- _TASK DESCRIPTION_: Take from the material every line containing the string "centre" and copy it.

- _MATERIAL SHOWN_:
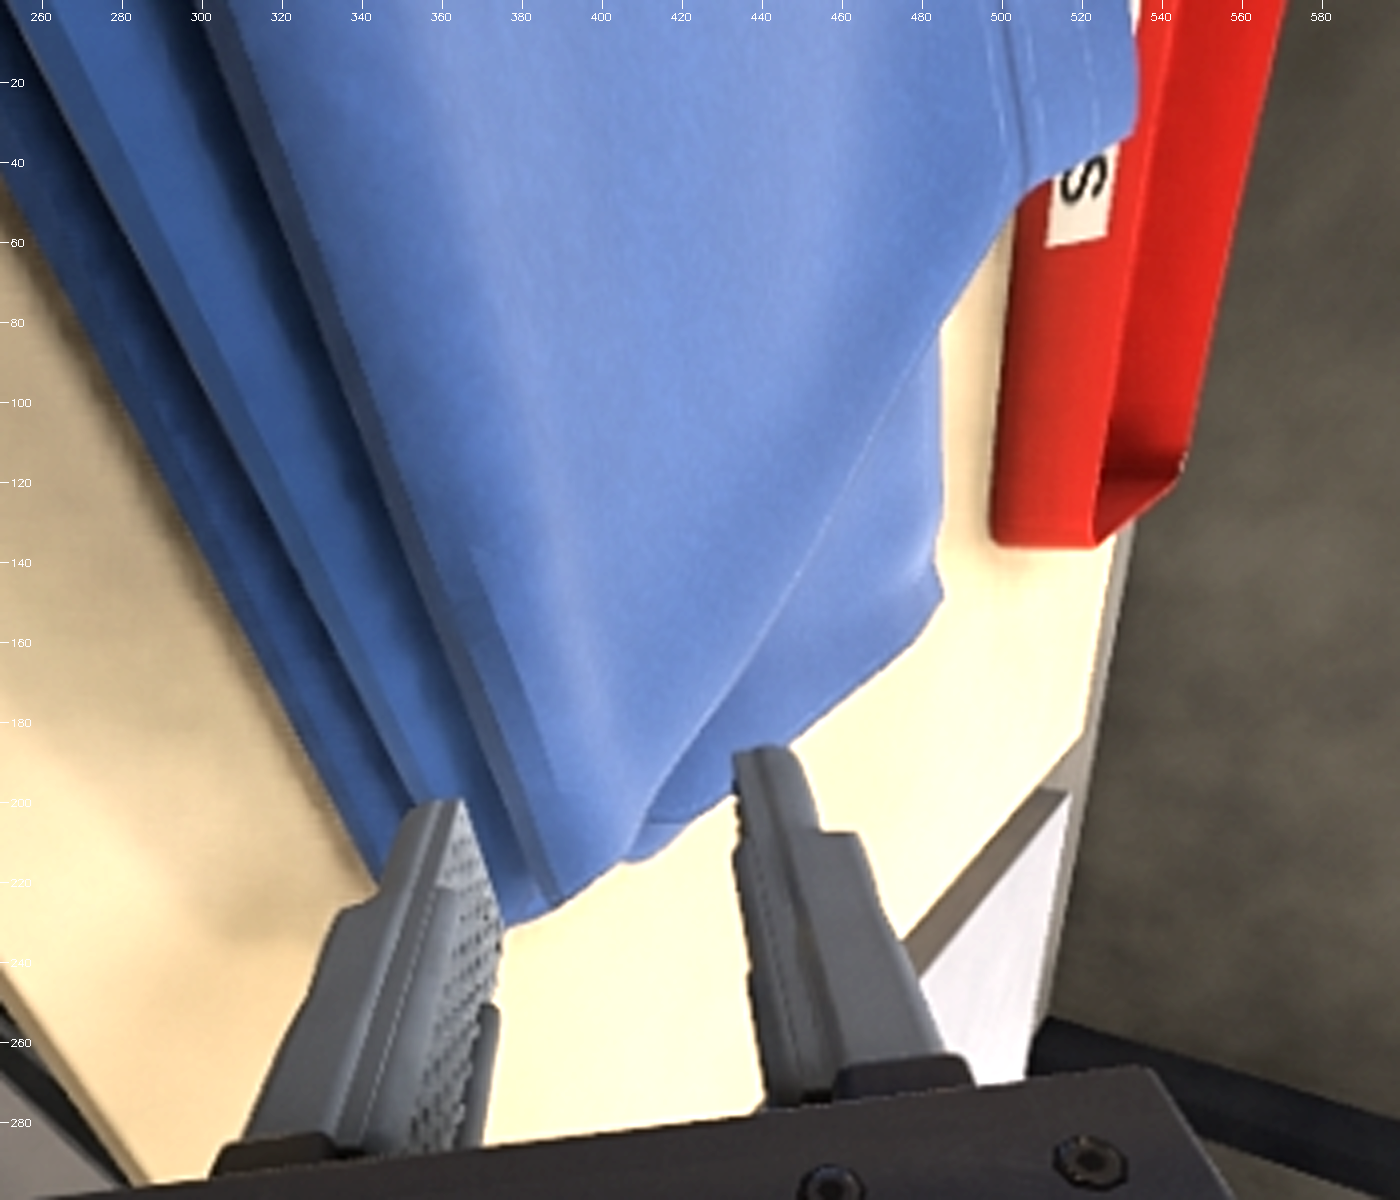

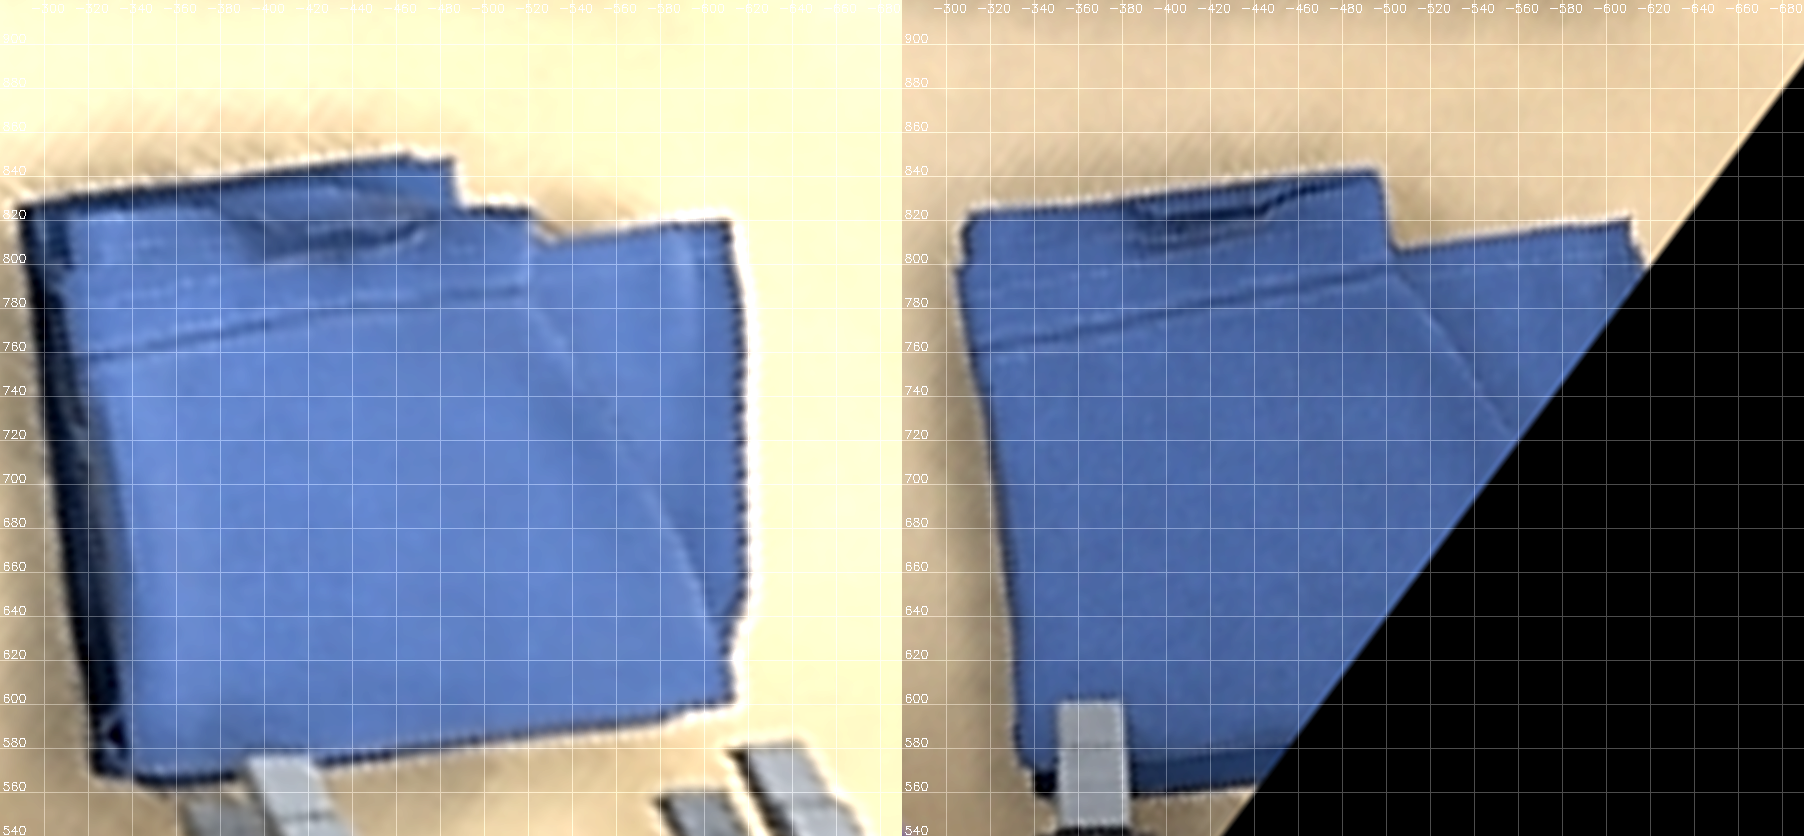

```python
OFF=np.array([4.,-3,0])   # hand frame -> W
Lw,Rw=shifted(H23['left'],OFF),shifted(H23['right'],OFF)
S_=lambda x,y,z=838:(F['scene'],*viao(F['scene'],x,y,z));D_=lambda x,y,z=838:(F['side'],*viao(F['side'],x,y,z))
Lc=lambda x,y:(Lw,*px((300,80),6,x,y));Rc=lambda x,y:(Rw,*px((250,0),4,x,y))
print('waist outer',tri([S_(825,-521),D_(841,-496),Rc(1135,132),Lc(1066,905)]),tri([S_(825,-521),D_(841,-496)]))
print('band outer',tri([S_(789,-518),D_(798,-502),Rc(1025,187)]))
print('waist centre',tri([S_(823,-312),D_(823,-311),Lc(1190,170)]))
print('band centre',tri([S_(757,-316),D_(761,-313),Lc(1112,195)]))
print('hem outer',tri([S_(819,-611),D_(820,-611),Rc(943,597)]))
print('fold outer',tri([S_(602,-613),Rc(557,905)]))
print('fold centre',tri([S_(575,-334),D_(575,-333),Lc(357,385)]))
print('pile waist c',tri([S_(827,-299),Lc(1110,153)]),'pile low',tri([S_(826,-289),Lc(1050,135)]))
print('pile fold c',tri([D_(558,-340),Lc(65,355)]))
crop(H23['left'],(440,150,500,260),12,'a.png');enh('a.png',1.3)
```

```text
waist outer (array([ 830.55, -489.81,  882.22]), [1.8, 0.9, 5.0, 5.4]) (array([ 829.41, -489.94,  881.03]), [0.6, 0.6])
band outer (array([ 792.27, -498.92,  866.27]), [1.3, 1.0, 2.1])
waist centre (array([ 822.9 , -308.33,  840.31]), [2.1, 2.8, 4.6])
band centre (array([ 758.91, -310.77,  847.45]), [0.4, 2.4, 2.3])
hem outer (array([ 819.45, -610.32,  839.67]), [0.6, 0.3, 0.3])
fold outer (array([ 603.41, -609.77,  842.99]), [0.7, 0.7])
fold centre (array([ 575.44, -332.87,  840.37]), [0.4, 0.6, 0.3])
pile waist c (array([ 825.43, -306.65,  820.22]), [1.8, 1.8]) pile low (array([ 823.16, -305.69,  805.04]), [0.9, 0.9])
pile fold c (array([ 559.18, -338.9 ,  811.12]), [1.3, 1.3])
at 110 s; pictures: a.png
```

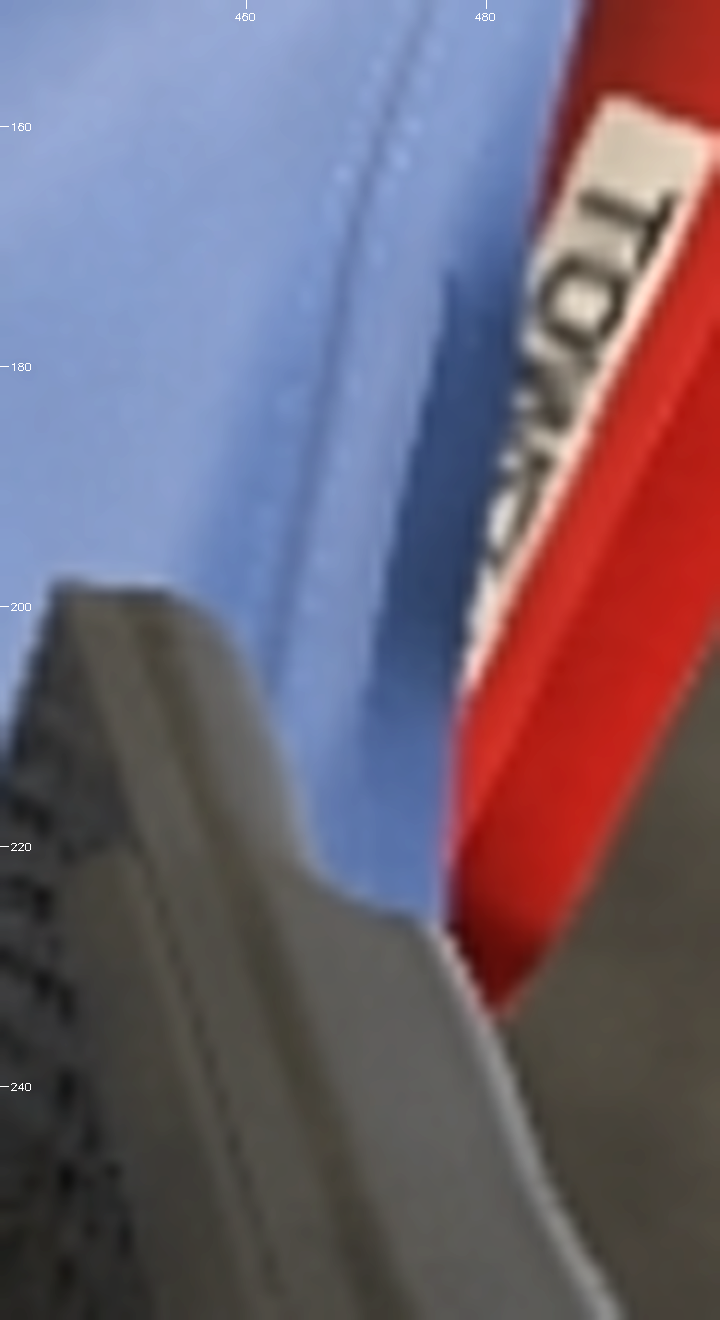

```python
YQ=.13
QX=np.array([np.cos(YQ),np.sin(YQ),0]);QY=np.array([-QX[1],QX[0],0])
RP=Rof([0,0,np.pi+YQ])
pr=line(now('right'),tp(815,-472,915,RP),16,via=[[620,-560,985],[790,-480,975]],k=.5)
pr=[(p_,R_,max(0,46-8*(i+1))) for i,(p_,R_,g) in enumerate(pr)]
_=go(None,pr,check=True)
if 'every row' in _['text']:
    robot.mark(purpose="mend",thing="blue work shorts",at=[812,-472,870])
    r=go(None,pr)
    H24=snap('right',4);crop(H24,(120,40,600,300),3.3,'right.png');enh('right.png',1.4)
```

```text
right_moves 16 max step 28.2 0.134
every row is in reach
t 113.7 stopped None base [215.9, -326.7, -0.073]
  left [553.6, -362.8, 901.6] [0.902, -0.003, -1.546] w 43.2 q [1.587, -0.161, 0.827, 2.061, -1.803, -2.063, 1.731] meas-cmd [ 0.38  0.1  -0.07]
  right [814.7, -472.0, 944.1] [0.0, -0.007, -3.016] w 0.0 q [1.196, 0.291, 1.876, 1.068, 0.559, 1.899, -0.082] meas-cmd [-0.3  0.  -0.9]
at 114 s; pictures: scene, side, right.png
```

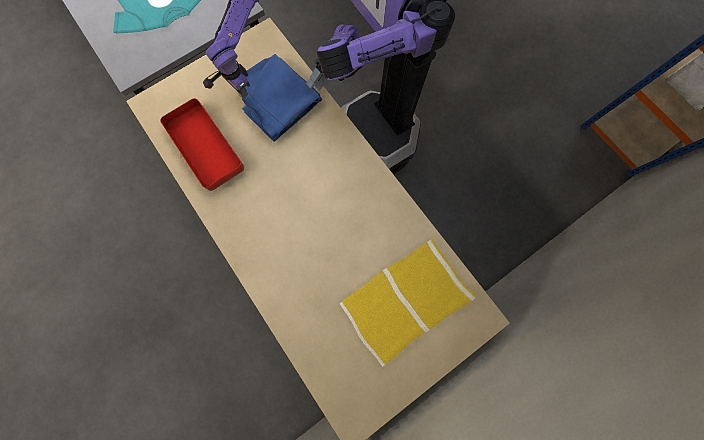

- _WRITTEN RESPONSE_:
print('waist centre',tri([S_(823,-312),D_(823,-311),Lc(1190,170)]))
print('band centre',tri([S_(757,-316),D_(761,-313),Lc(1112,195)]))
print('fold centre',tri([S_(575,-334),D_(575,-333),Lc(357,385)]))
waist centre (array([ 822.9 , -308.33,  840.31]), [2.1, 2.8, 4.6])
band centre (array([ 758.91, -310.77,  847.45]), [0.4, 2.4, 2.3])
fold centre (array([ 575.44, -332.87,  840.37]), [0.4, 0.6, 0.3])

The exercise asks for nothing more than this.